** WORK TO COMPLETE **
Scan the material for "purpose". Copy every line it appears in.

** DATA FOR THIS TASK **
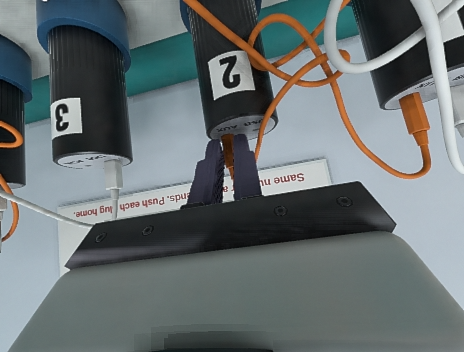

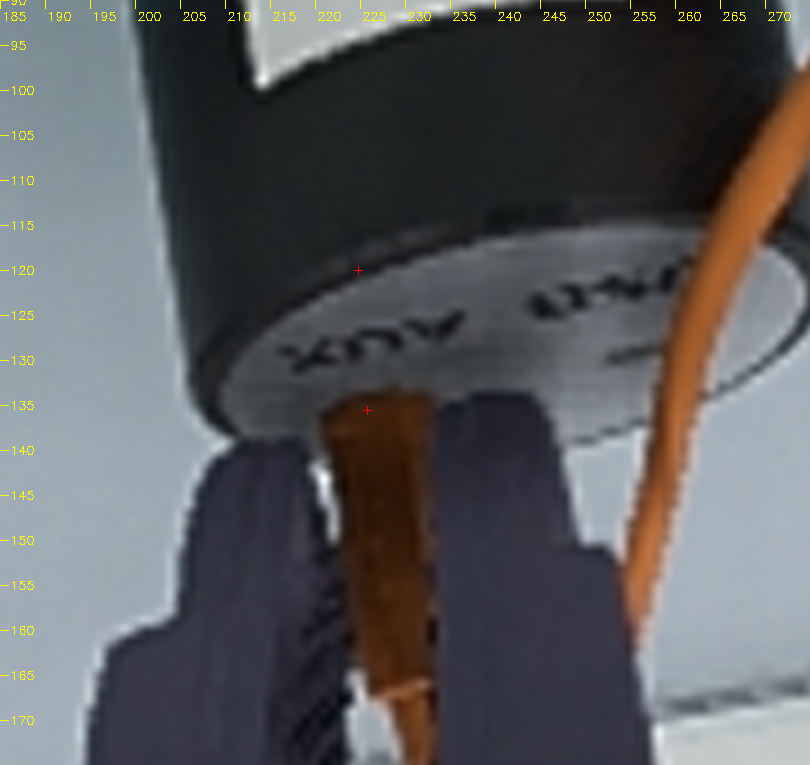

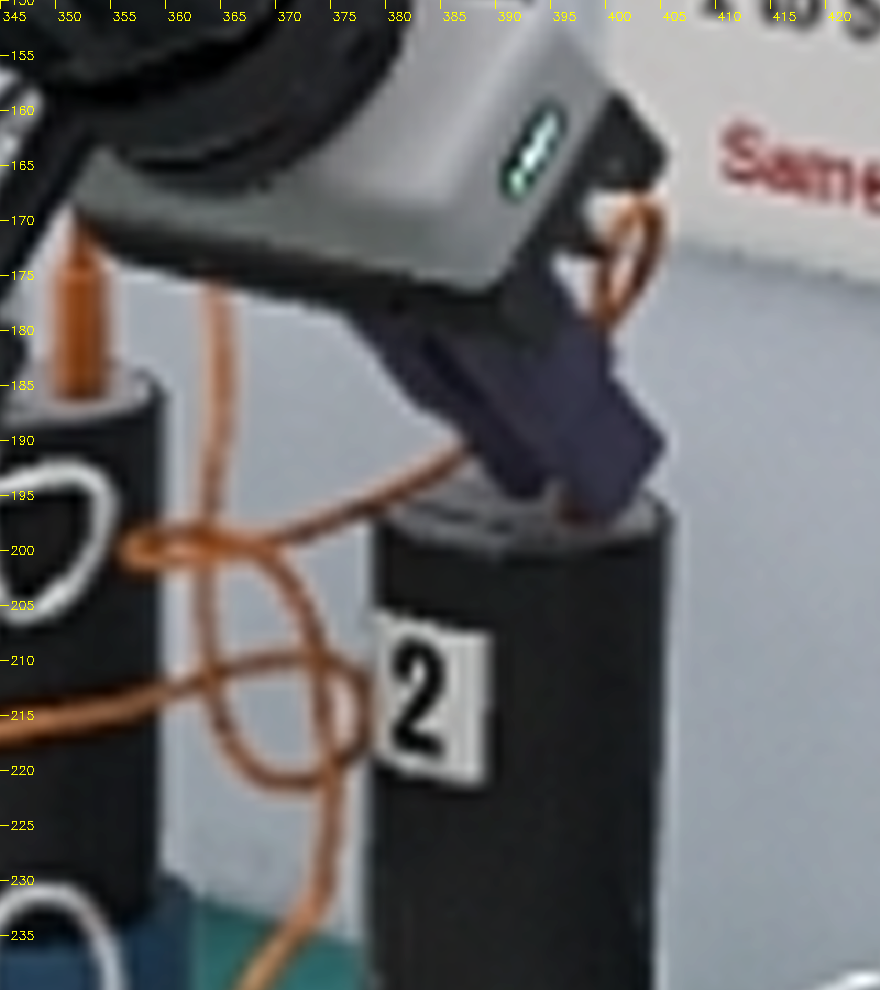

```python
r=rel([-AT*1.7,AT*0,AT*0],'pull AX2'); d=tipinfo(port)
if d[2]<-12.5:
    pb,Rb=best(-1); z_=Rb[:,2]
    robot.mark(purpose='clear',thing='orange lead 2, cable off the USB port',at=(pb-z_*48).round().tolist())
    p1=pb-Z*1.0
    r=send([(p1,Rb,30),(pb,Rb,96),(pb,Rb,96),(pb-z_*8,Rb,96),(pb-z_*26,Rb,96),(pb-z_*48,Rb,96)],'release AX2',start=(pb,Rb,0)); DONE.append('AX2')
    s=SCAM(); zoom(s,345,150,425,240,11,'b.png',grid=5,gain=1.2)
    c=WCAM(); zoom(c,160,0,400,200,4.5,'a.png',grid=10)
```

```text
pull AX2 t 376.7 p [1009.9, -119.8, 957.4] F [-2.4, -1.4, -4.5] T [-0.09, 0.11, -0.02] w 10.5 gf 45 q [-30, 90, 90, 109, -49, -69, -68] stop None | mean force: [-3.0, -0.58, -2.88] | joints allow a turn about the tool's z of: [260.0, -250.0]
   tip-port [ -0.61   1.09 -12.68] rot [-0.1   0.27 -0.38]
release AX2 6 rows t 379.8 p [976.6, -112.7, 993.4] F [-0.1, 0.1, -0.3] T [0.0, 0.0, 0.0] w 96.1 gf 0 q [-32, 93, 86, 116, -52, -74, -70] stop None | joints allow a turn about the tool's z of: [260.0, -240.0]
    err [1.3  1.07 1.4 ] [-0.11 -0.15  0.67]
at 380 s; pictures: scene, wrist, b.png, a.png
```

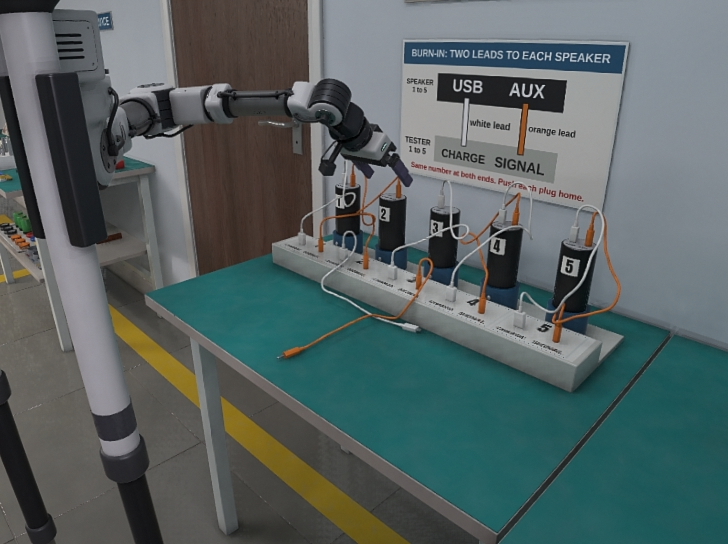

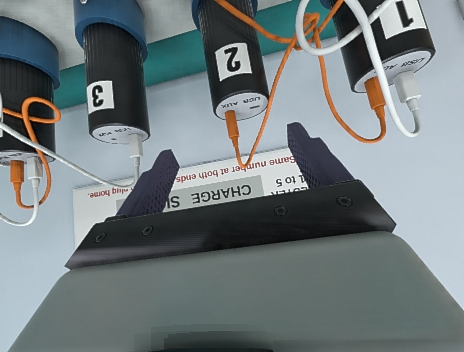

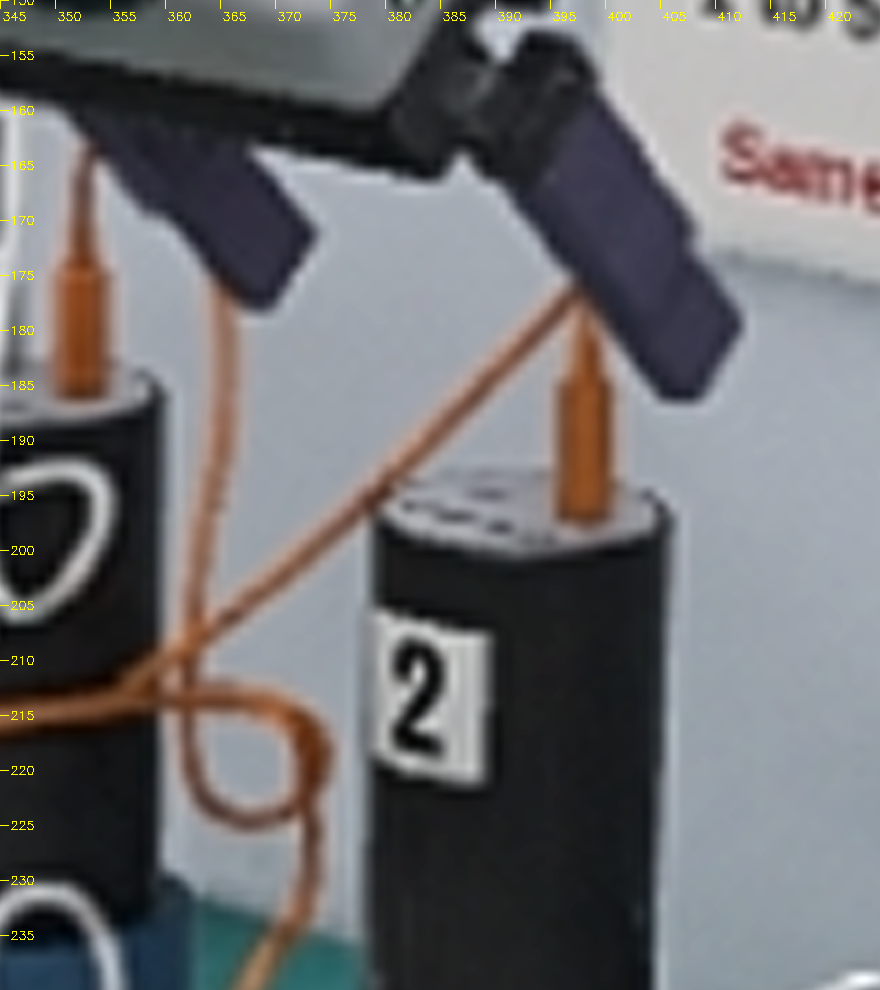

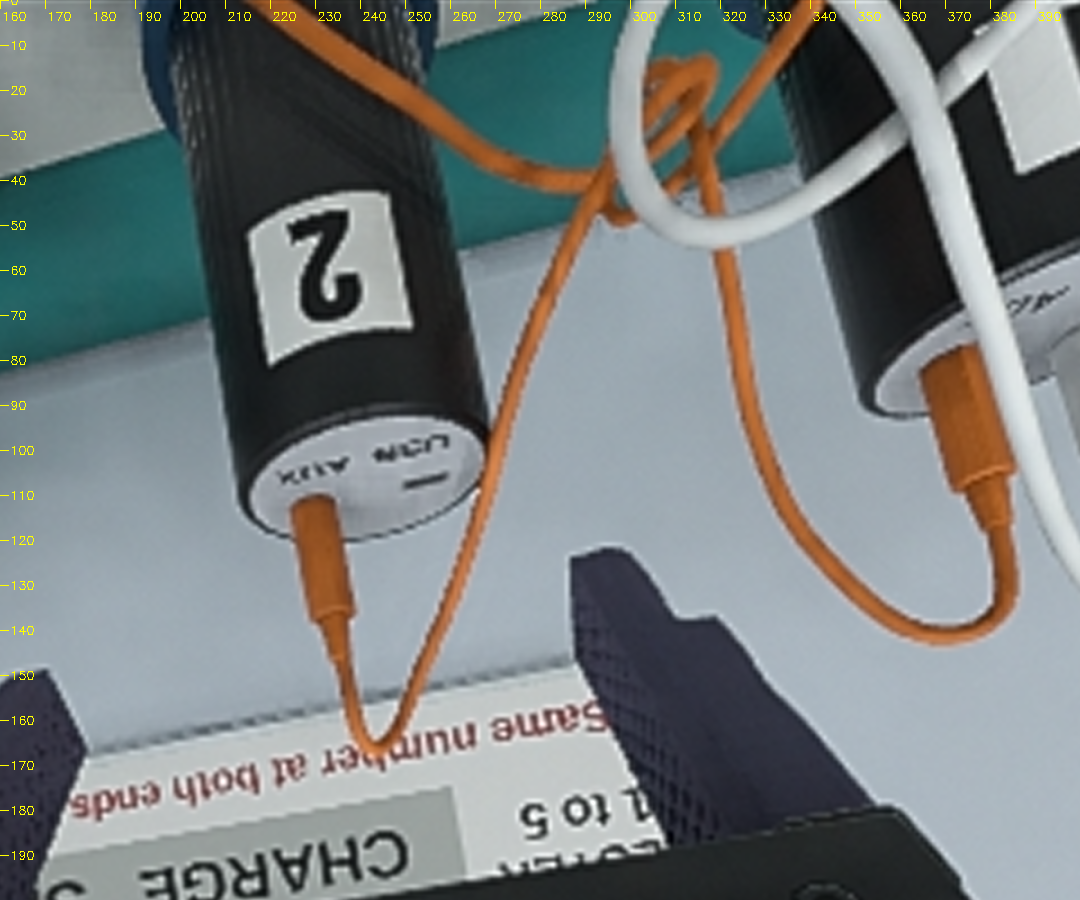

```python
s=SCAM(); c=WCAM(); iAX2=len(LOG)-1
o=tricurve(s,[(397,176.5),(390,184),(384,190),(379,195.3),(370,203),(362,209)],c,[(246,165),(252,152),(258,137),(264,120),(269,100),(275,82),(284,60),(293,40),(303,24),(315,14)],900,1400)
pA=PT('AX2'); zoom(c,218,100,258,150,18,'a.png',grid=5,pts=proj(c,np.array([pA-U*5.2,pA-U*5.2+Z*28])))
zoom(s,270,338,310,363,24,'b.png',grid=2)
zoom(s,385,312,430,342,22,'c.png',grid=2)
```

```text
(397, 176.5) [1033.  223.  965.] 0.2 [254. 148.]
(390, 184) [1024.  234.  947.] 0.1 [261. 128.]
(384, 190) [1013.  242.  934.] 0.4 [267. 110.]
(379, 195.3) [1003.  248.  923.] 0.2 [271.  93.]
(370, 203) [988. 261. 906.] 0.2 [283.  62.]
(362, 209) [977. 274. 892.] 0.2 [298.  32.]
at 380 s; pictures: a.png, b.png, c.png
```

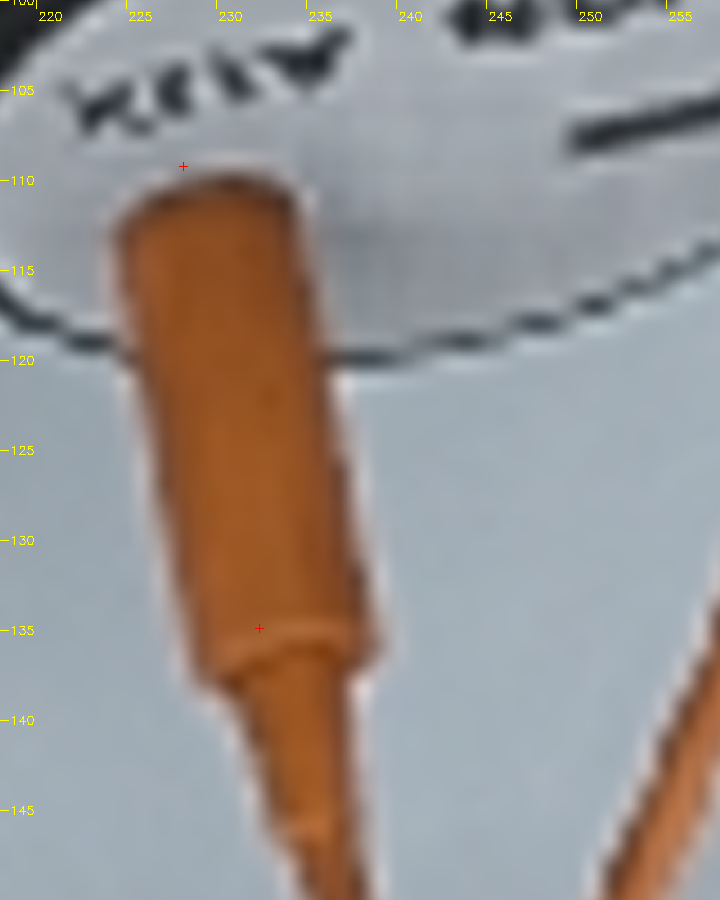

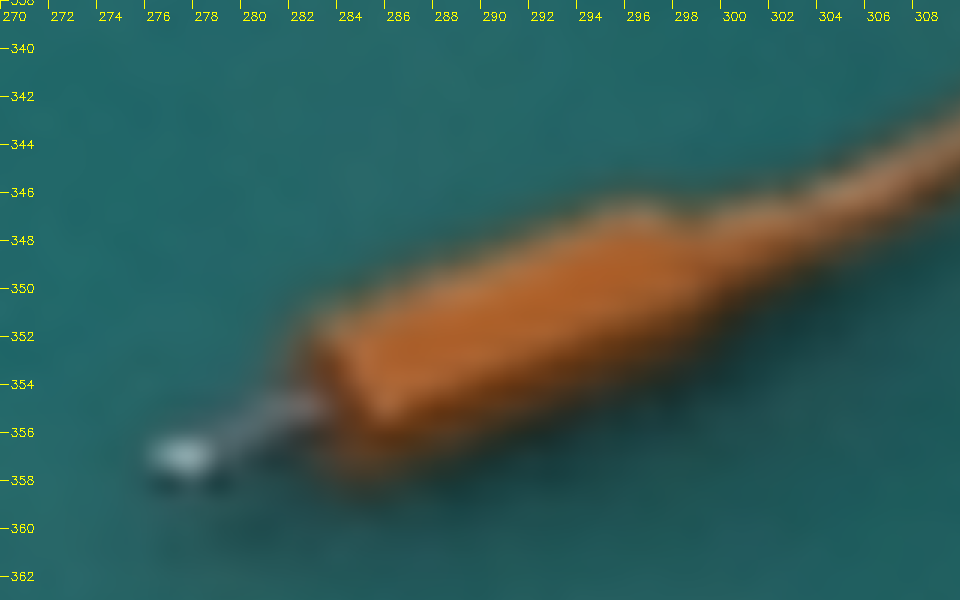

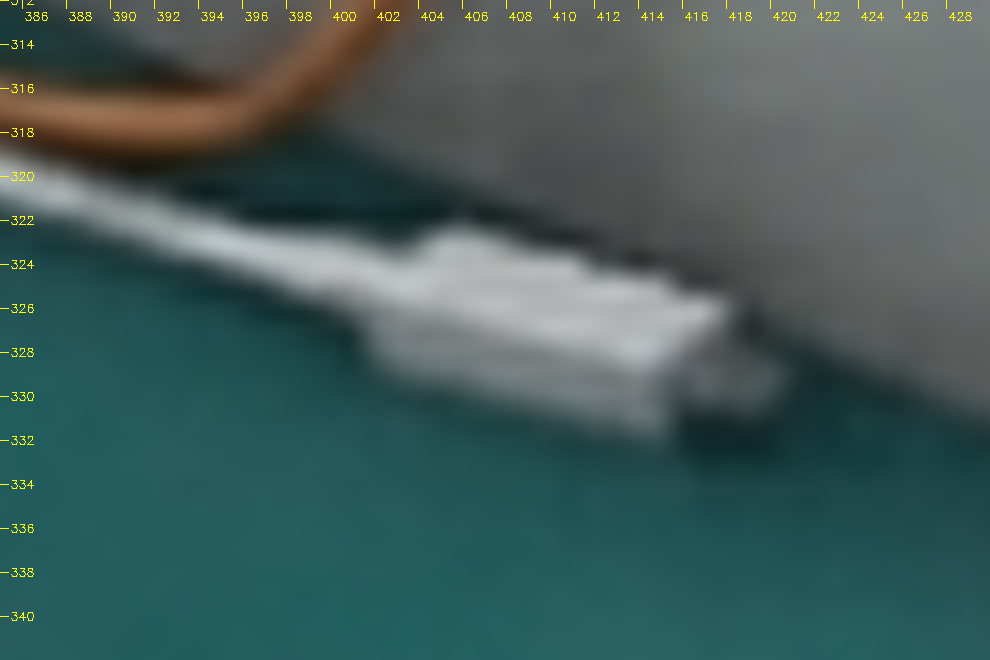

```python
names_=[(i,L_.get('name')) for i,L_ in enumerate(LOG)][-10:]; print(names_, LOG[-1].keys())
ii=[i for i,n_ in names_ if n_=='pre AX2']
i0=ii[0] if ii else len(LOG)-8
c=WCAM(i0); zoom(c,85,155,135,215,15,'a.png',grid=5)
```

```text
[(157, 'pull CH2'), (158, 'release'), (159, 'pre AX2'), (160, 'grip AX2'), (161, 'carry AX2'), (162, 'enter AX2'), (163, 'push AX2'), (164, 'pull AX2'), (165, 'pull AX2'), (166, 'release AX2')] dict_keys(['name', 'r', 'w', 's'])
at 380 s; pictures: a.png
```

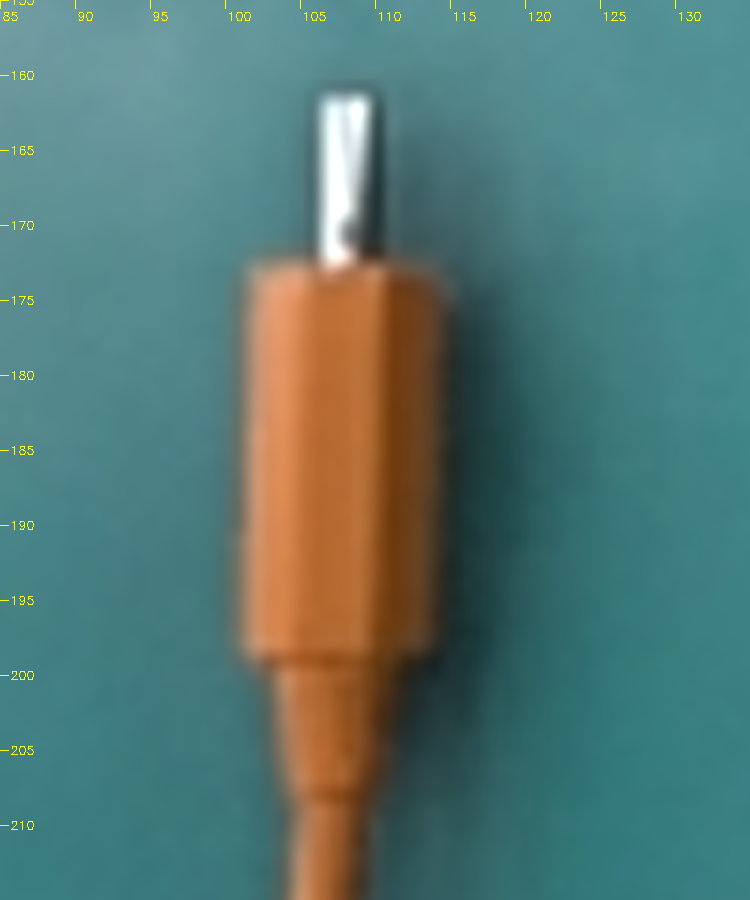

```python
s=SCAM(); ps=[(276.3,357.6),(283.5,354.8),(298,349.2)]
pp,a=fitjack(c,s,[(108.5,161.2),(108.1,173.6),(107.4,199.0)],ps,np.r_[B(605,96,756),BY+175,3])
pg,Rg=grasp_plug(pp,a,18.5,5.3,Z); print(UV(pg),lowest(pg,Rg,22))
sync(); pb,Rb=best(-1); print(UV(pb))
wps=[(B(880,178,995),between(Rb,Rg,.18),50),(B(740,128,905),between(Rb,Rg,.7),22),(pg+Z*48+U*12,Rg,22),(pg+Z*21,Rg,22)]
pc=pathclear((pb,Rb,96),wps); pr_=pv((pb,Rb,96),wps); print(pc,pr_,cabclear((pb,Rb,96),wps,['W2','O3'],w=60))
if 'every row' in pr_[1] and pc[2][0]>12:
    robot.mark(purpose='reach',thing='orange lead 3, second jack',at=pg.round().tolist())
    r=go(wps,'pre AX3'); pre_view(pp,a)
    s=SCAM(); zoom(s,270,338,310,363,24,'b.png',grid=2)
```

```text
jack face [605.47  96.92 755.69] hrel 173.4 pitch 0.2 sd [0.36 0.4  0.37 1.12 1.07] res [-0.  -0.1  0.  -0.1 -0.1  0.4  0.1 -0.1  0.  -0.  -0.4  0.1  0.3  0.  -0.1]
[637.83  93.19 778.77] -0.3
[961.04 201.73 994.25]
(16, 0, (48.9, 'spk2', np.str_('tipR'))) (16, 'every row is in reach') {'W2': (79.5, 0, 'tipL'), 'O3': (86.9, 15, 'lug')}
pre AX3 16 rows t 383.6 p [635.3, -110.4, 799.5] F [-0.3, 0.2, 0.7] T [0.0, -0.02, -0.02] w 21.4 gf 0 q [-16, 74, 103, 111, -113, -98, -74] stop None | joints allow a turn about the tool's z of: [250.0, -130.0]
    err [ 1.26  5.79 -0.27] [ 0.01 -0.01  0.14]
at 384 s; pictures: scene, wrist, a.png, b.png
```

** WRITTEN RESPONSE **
    robot.mark(purpose='clear',thing='orange lead 2, cable off the USB port',at=(pb-z_*48).round().tolist())
    robot.mark(purpose='reach',thing='orange lead 3, second jack',at=pg.round().tolist())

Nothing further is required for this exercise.